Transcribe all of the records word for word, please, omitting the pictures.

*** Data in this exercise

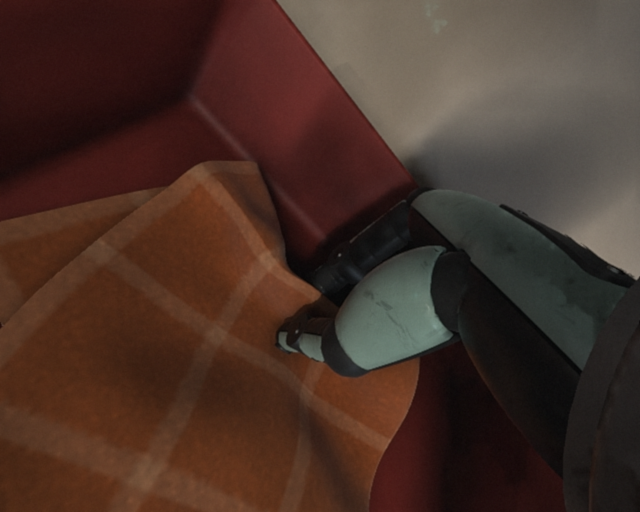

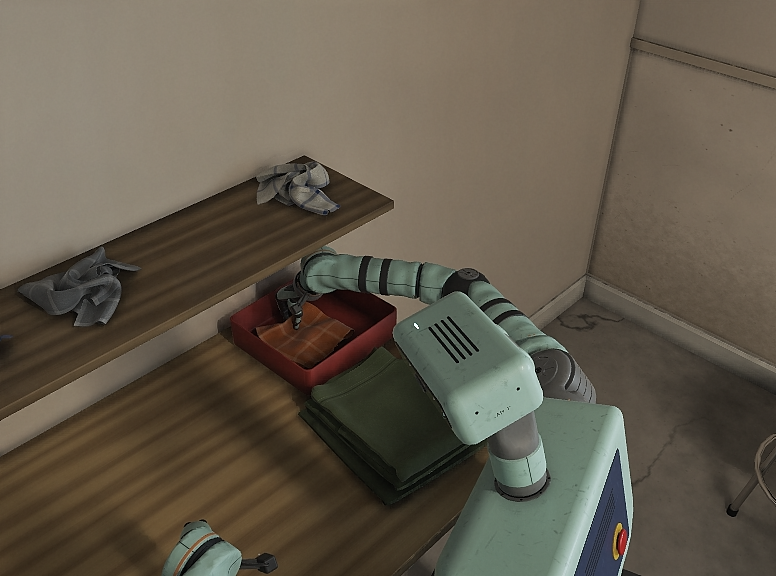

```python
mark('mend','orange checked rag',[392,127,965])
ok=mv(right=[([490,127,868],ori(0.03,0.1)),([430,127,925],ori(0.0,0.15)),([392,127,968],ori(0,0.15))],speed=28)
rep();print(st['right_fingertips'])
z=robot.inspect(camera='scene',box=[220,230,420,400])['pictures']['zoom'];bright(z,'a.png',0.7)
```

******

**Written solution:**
```python
mark('mend','orange checked rag',[392,127,965])
ok=mv(right=[([490,127,868],ori(0.03,0.1)),([430,127,925],ori(0.0,0.15)),([392,127,968],ori(0,0.15))],speed=28)
rep();print(st['right_fingertips'])
z=robot.inspect(camera='scene',box=[220,230,420,400])['pictures']['zoom'];bright(z,'a.png',0.7)
```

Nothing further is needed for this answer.